Despite my lack of expertise, I wanted to hijack the meeting and turn it into a pep-talk for embracing our inner mothering instincts. I wanted to remind everyone that our great-great-great-great-great grandmothers somehow made this motherhood thing work without much of the "expert" advice we have at our fingertips today and that we can do it too. My husband calls this my "in the wild" argument and correctly points out that infant mortality rates were much higher in the past. (I concede - modern technology often signifies forward progress. My own sweet son wouldn't have made it without much medical intervention at birth and for his first couple of months). But still! There is a time and place for strict rules and guidelines, and cooking and eating ain't it!

Everyone at the meeting received some literature with suggested times to introduce certain foods. One pamphlet, "Starting Solid Foods," put out by the American Academy of Pediatrics (revised in 2008), seemed refreshingly permissive compared to most other sources I have read, including the other handouts we received at the talk and the nutritionist's own advice. The pamphlet gave a generous age range for starting solids ("generally between 4 and 6 months"), and emphasized taking cues from your individual baby. As for types of foods offered:

"for most babies it does not matter what the first solid foods are.
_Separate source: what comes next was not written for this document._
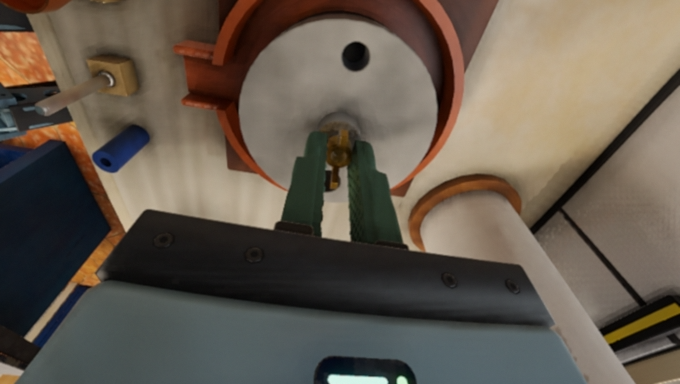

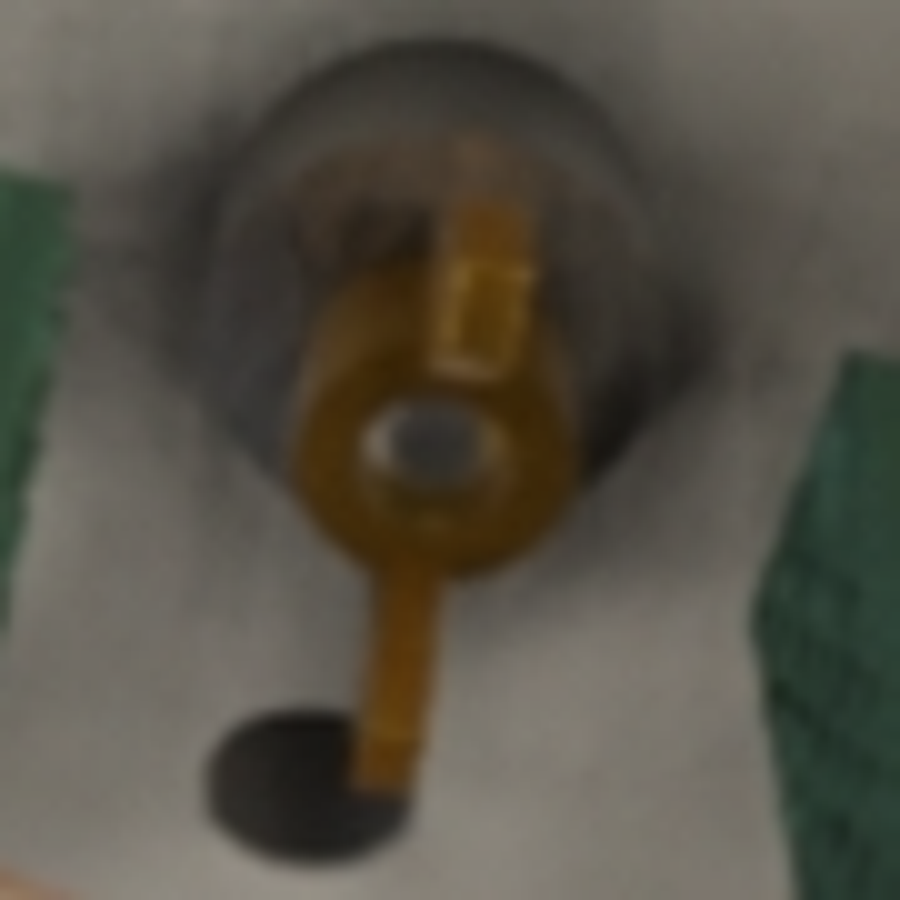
By tradition, single-grain cereals are usually introduced first. However, there is no medical evidence that introducing solid foods in any particular order has an advantage for your baby. Though many pediatricians will recommend starting vegetables before fruits, there is no evidence that your baby will develop a dislike for vegetables if fruit is given first...Many pediatricians recommend against giving eggs and fish in the first year of life because of allergic reactions, but there is no evidence that introducing these nutrient-dense foods after four to six months of age determines whether your baby will be allergic to them...Within a few months of starting solid foods, your baby's daily diet should include a variety of foods each day that may include the following:"
- breast milk and/or formula
- meats
- cereal
- vegetables
- fruits
- eggs and fish

This list covers a lot of food! In contrast, a different handout from the same meeting banned eggs and fish until after three years of age and advised against serving anything other than cereal until your baby is eating a half a cup of cereal at a time. (!?). The nutritionist cautioned against introducing meats for the first few months of eating solids due to their "strong flavor." I plan on adopting the "try it and see" approach myself...
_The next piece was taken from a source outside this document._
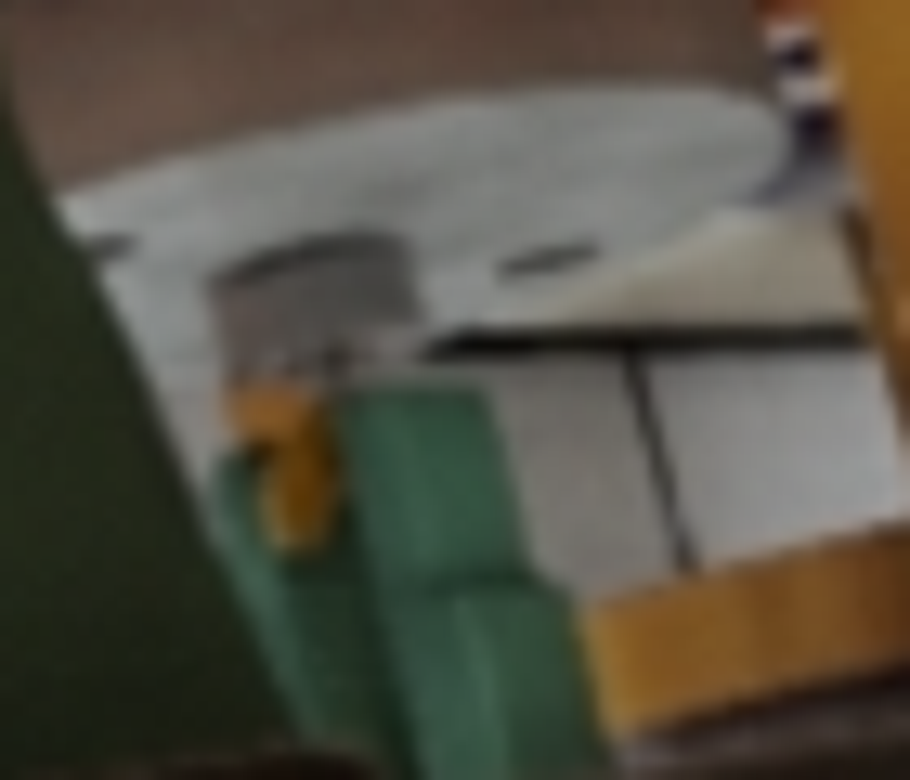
We also received some recipes at the meeting. I have mixed feelings about them. The majority involve pureeing two or three foods together in strange ("cute?") combinations unlikely to be encountered in "adult" recipes (like "Blue Mash" - a blend of blue potatoes and purple cauliflower and "Banana-cado Puree" - you guessed it, banana and avocado). On the other hand, I think it is wonderful to encourage parents to experiment with cooking for their babies instead of just combing the baby aisle at Stop and Shop. If having these recipes in hand gives them the confidence to do that, great.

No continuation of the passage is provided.